GM says US auto union gave blanket no-strike pledge

General Motors management is telling Wall Street investors that the agreement to end the two Flint strikes included a pledge that the United Auto Workers would call no local strikes before a new national contract is signed next year. GM had demanded such a guarantee as a condition for settling the strikes.

The UAW ended the strikes by acceding to the company's demands to abolish long-standing work rules, increase productivity and destroy hundreds of jobs through outsourcing and the closing and selling of plants, not only in Flint, but throughout GM's North American operations.

According to the Associated Press, GM advised institutional investors Wednesday that it had a handshake agreement with the UAW to last at least until the current three-year national contract is replaced. 'Unless something goes seriously awry, they'll have labor peace for the next 18 months until the next national contract is signed, sealed and delivered,' said analyst Nick Colas of Credit Suisse First Boston.

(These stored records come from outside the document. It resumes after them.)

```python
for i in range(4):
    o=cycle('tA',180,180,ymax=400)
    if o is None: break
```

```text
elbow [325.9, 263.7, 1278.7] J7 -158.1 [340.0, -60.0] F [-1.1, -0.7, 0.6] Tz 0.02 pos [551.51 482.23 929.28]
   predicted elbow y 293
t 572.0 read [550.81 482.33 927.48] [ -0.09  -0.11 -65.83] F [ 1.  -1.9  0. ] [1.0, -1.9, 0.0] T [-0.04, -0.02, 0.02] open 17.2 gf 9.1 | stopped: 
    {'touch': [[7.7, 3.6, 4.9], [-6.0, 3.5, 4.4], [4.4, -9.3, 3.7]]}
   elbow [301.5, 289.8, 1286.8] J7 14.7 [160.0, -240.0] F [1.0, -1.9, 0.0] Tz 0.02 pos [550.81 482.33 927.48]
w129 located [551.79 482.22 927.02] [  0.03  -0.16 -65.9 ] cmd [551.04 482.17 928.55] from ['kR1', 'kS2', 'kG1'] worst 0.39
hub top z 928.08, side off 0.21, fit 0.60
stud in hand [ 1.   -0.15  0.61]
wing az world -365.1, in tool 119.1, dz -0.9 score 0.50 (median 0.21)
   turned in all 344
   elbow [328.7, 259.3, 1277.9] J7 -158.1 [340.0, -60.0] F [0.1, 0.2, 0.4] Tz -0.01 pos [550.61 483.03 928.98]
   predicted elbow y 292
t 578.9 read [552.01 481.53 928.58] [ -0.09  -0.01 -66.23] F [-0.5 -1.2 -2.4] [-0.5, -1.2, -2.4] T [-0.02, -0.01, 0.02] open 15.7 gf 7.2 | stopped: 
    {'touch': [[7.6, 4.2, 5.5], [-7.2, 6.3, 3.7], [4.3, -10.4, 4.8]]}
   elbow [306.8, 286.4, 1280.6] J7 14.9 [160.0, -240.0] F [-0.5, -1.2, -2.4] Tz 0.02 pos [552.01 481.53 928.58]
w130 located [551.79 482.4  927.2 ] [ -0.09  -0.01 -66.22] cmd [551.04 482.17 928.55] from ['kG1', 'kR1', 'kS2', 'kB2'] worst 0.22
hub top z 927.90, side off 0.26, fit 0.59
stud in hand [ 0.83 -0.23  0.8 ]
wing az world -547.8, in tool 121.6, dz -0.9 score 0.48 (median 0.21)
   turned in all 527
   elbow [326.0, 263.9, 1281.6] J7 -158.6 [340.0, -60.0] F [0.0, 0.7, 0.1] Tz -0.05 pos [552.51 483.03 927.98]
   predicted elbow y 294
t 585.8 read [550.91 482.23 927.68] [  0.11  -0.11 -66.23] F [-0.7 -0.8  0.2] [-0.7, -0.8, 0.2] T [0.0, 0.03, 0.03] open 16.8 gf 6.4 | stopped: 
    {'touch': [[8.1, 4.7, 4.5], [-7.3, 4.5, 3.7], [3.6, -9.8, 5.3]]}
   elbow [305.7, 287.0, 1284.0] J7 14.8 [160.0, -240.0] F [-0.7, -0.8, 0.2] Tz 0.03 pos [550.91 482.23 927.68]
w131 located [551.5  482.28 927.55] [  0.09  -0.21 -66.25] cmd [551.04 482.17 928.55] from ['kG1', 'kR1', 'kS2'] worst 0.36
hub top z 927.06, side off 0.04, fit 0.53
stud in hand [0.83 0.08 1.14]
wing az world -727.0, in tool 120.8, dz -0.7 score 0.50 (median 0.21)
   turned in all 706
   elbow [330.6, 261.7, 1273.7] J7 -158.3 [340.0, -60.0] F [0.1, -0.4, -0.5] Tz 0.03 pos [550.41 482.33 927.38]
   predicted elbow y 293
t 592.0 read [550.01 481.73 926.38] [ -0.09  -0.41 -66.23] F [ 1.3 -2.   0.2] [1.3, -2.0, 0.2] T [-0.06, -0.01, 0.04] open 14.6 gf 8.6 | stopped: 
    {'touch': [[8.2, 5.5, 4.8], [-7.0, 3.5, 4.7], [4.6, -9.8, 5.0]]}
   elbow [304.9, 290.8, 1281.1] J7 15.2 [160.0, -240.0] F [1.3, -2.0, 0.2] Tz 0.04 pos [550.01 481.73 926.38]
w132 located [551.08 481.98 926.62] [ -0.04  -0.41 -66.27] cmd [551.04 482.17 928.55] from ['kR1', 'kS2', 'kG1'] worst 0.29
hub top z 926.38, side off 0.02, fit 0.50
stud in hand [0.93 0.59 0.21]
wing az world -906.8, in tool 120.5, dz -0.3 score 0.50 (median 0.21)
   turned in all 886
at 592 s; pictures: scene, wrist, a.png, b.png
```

At the time of the agreement UAW officials said they had only agreed to ban strikes at the Delphi Flint East plant and two Dayton, Ohio brake plants, in return for a company pledge that it would not shutter or sell the plants for the next 16 months.

While denying the existence of a general no-strike pledge, UAW Vice President Richard Shoemaker said, 'It is our hope there will not be [future strikes].' As part of the agreement a new, high-level body, likely to include UAW President Stephen Yokich and GM CEO John F. Smith, is being set up to prevent further local strikes.

Over the last two months workers have voted for strike authorization at plants in Michigan, Ohio, Kentucky, Wisconsin and Tennessee. The agreement to end the Flint strikes included settlements at a number of these locals, such as the Dayton plants where a strike crippled GM's operations in 1996. Pending strike notices still exist at the Saturn plant in Tennessee, the Janesville, Wisconsin plant which produces GM's highly-profitable sports-utility vehicles, and the Bowling Green, Kentucky plant, where workers have been without a contract for 21 months.

The UAW has promised labor peace just as the company is about to embark on a major restructuring and downsizing program. On Monday, GM's top executives and directors will meet to discuss a plan for the shutdown of assembly plants, the sell-off of the Delphi parts division and the elimination of between 38,000 and 50,000 hourly jobs in North America over the next few years.